And even within those absolutes you list, do any apply here? Those who have the info have taken no confidence from FFG, they have made no agreement with them. There was an error made - is an error immoral? Others were the beneficiaries of that error, and those people have no agreement with FFG, or Disney, or Target to limit their use of the product they fairly bought. Even copyright is questionable, as this could land rather solidly in fair use, and this sort of unboxing presentation is something FFG almost universally allows, even on their own site (see the Wave 7 leaks from GenCon).

So we have an agreement between two parties, one of whom made an error. Someone legally purchased something because of that error, and proceeded to do with it the same thing people have done with every other X-wing release they've gotten their hands on, which FFG has done nothing to stop. I'm having a hard time finding any legal issue which could apply to anyone other than maybe Target, and certainly nothing that even approaches a moral issue.

So, if my wife had cancer and we were trying to keep it under wraps and a buddy of mine, Fred, found out somehow and blabbed to everyone under the sun, I would be wrong to be angry at Fred? I would be in the wrong for trying to keep the cancer a secret? Insanity. Fred is wrong in this situation.

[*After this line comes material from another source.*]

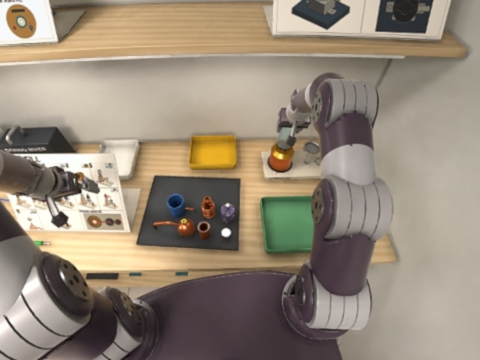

There is a difference between "right" and "moral". Fred should probably have kept it to himself as a courtesy to you, but he was under no moral obligation.

You might argue that under a utilitarian model of morality what he did might have been immoral, but that would depend on the benefit he got from spilling the beans compared to the harm you suffered from him doing so. From a utilitarian standpoint it's possible that Fred would even be morally right in this case - your refusal to acknowledge it publicly could have kept you from getting support that would have helped your wife. And your prideful refusal to admit her condition harmed her, making you morally wrong.

Morality's a complicated subject - which is why it's usually best to avoid slapping the term on something as stupidly trivial as a marketing street date.

Sure. But what if someone who's personally under an NDA is an administrator of a Facebook group, as the topic post seems to imply? If I'm under an NDA that says "don't talk about X", do I have an obligation to stop other people from talking about X in a semi-public space?

Depending on the purpose of the FB group, that individual may have a conflict of interest. You can certainly ask your community members to not post leaked information out of courtesy to the party with which you have the NDA but if you push moderation too hard you may alienate your community. I don't believe that you have any obligation to stop other from discussing it unless they are spreading information that you inadvertently leaked.

Of course you could have agreed to an NDA that does give you that contractual obligation.

Seeing as the OP framed the question in terms of moral responsibility: Anyone who has not agreed to keep the leaked information secret has absolutely no moral duty to not discuss the leaked information. Anyone who has agreed to keep the leaked information secret has a moral duty to see through their agreement (unless a greater moral duty comes along of course).

I think you mean legal responsibility here, and the agreement would be an NDA of some sort.

The morality, whether good or bad, of spreading the information those people have leaked is a topic that is debatable and open to interpretation.

No, I definitely meant moral responsibility.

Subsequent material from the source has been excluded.